Mel menoleh namun Rey tidak kembali melanjutkan namun malah menggenggam tangannya dan mengecup nya.


" I love you Bee " Ucap Rey tanpa mengalihkan matanya.


Mel terdiam,,


Dia merasa aneh dengan sikap suaminya hari ini, mulai dari pulang Rey seakan bermanja dengan nya bahkan sudah beberapa kali Rey mengungkapkan perasaannya.


Entah itu membuat Mel merasa bimbang, Mengingat foto yang dia terima sore tadi dimana Rey bersama Bilqis berada di sebuah Restoran.
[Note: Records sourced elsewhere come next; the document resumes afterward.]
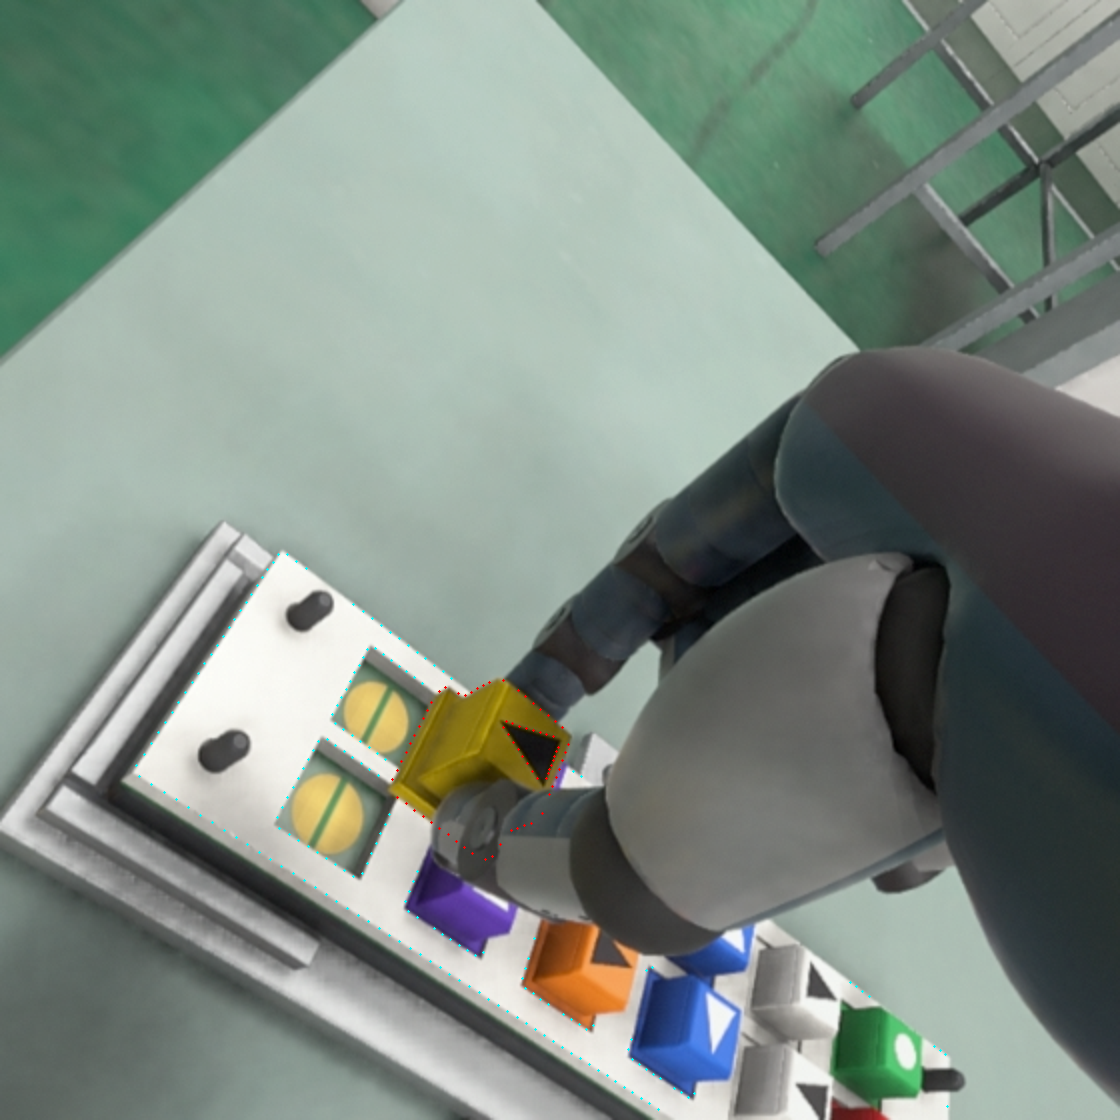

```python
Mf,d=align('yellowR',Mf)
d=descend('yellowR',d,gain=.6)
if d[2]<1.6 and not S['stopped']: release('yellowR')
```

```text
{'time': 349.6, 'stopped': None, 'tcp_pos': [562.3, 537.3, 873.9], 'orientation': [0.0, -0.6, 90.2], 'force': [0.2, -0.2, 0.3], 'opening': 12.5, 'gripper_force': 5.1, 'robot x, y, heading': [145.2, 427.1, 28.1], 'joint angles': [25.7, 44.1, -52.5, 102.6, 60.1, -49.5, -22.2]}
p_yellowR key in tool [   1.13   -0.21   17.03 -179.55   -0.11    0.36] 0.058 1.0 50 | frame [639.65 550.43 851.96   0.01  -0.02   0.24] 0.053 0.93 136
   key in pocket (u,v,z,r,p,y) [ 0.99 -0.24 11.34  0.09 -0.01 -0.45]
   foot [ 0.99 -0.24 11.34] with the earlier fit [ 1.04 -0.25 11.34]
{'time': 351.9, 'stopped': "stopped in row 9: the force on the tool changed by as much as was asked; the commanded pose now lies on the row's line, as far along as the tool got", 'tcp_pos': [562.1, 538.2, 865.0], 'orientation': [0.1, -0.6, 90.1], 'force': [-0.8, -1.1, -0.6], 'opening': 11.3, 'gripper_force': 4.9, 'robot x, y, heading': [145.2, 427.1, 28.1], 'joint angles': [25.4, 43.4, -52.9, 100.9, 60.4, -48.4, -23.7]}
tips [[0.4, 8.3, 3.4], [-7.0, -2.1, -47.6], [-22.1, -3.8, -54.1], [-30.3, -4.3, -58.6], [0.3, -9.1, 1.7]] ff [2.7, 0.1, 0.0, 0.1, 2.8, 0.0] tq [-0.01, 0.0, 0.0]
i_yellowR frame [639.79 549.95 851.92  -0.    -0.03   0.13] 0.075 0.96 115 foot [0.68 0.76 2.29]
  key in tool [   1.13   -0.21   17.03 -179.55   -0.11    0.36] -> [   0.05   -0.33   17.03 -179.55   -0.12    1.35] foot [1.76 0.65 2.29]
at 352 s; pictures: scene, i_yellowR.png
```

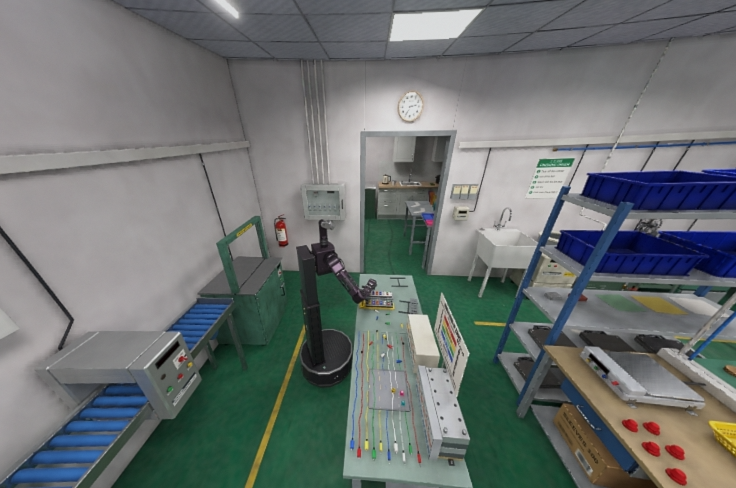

Bukan hanya mereka berdua, namun juga terlihat makanan yang Rey suka.


" Bee,, " Panggil Rey saat Mel hanya diam menatap nya.


Mel tersenyum dan mengangguk,,


Rey sendiri menautkan alisnya, dia merasa ada yang aneh dengan istrinya.


Mel lebih banyak diam hari ini,,


" Hei,, Kamu kenapa apa kamu lelah ??" Ucap Rey dan Mel menggeleng.


" Apa ada yang sakit, kita ke rumah sakit "


" Tidak Mas,, Aku gapapa kok hanya mengantuk"


Rey tersenyum dan mengusap wajah Mel,,


" Tidurlah dulu "


Mel mengangguk dan memejamkan matanya, sebenarnya dia tidak mengantuk namun dia terus terbayang foto itu.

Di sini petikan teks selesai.